Dans sa déclaration appelant à une action du Congrès, Biden s’est qualifié de « fier président pro-travailliste », un titre que ses actions récentes semblaient contredire. Bien qu’il ait certainement soutenu les syndicats dans le passé, son appel à l’action du Congrès pour approuver l’accord sans jours de maladie a soulevé la colère de plusieurs syndicats.

« L’adoption d’une législation qui exclut les congés de maladie payés ne résoudra pas les problèmes de service ferroviaire. Au contraire, cela aggravera les problèmes de la chaîne d’approvisionnement et rendra encore plus malade, exaspérera et privera les cheminots alors qu’ils continuent d’assumer le fardeau de la mauvaise gestion des chemins de fer », a écrit la Fraternité des employés de l’entretien des voies.

L’AFL-CIO, l’une des plus grandes fédérations syndicales du pays, a fait écho à cette déclaration, appelant le Congrès à approuver les congés de maladie payés dans le cadre de ses efforts.

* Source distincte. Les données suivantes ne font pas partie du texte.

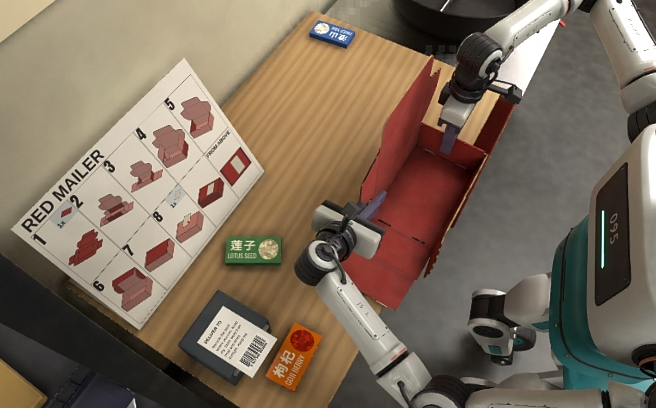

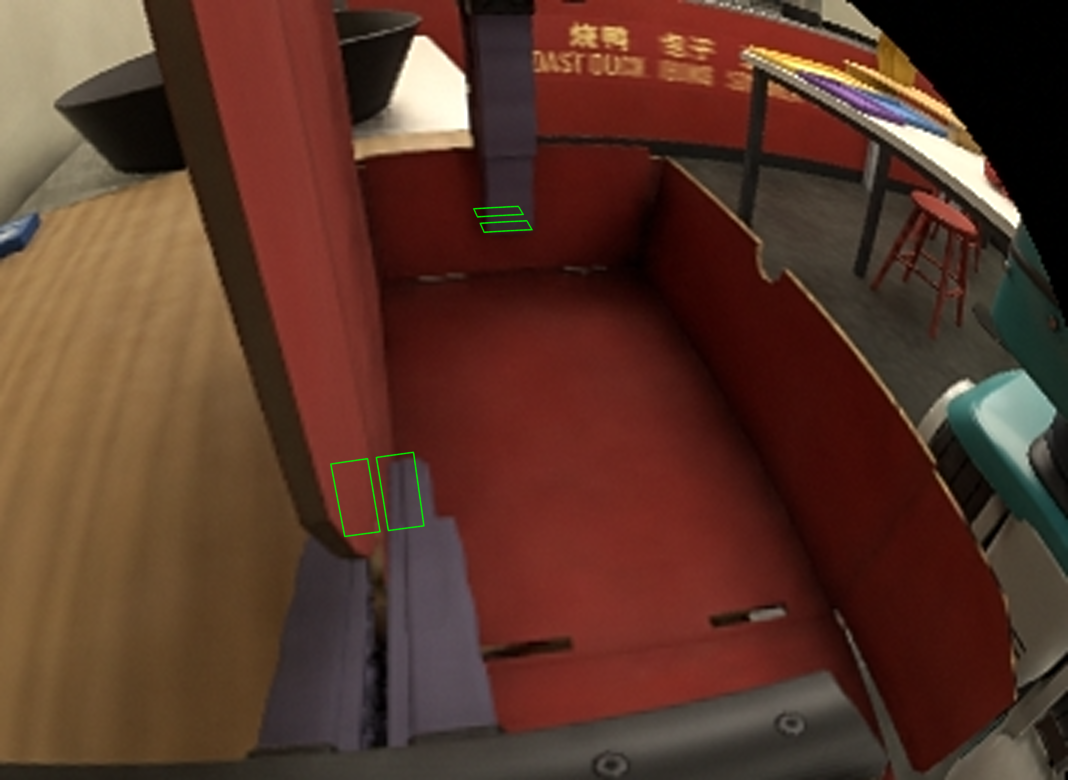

“Alors que l’accord de principe négocié par les syndicats cette année incluait de nombreux gains critiques – des augmentations de salaire importantes, des plafonds sur les primes de soins de santé et la prévention de la réduction de l’équipage – il a également échoué en n’incluant pas de dispositions sur les congés de maladie payés ou les horaires équitables”, AFL-CIO a déclaré la présidente Liz Shuler dans un communiqué.

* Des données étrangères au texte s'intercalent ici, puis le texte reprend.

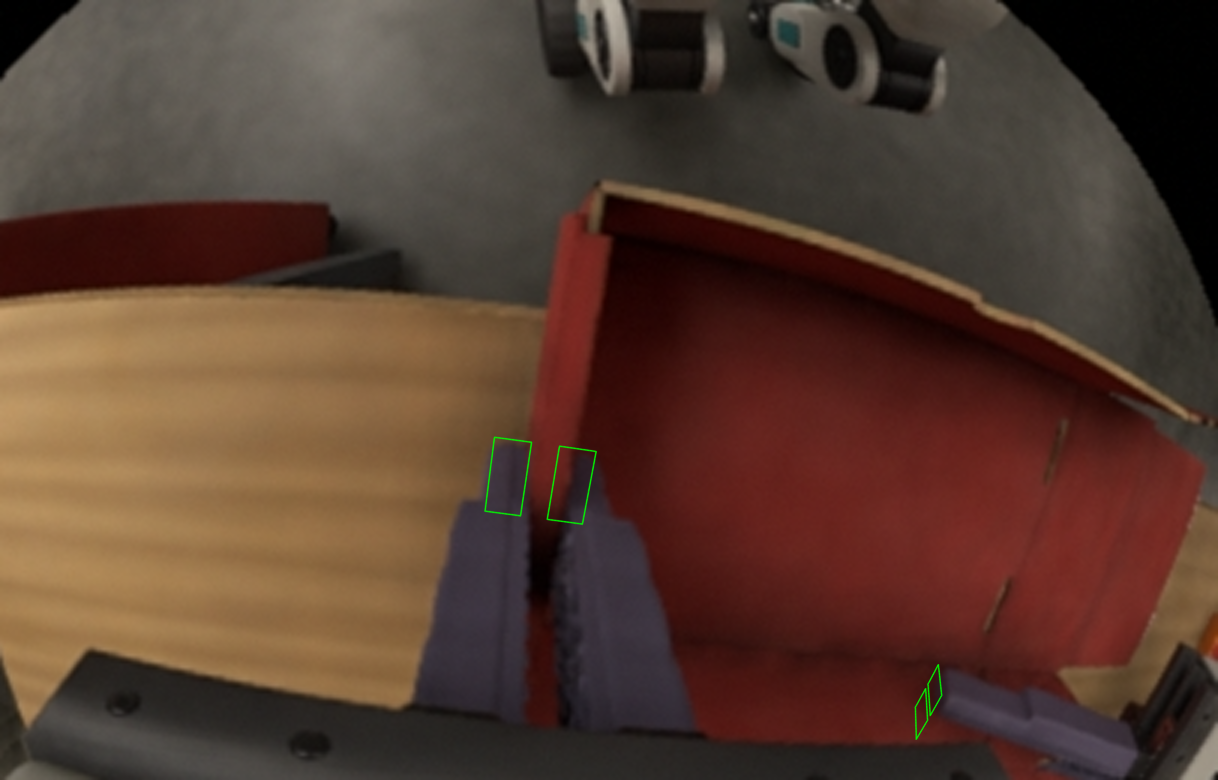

Auparavant, Biden avait souligné qu’il craignait que toute modification de l’accord existant puisse entraîner des retards et augmenter le risque de grève. Dans sa déclaration, Biden s’est fortement concentré sur l’importance des retombées économiques s’il n’y avait pas de solution à cette impasse. Plus de 750 000 personnes pourraient être sans emploi pendant la grève et le transport de nourriture, de carburant et d’autres produits pourrait s’arrêter, a-t-il noté.

Les votes des démocrates de mercredi ont marqué une tentative d’équilibrer les demandes des travailleurs avec les préoccupations concernant les effets économiques qui pourraient en résulter s’ils n’agissent pas assez rapidement pour résoudre le problème. L’examen conjoint de l’accord de septembre et des congés de maladie payés visait à résoudre une situation politiquement difficile pour le parti, car il cherchait à jongler avec des intérêts concurrents.

Mise à jour, 30 novembre, 14h : Cette histoire a été initialement publiée le 29 novembre et a été mise à jour pour inclure l’adoption de deux résolutions par la Chambre.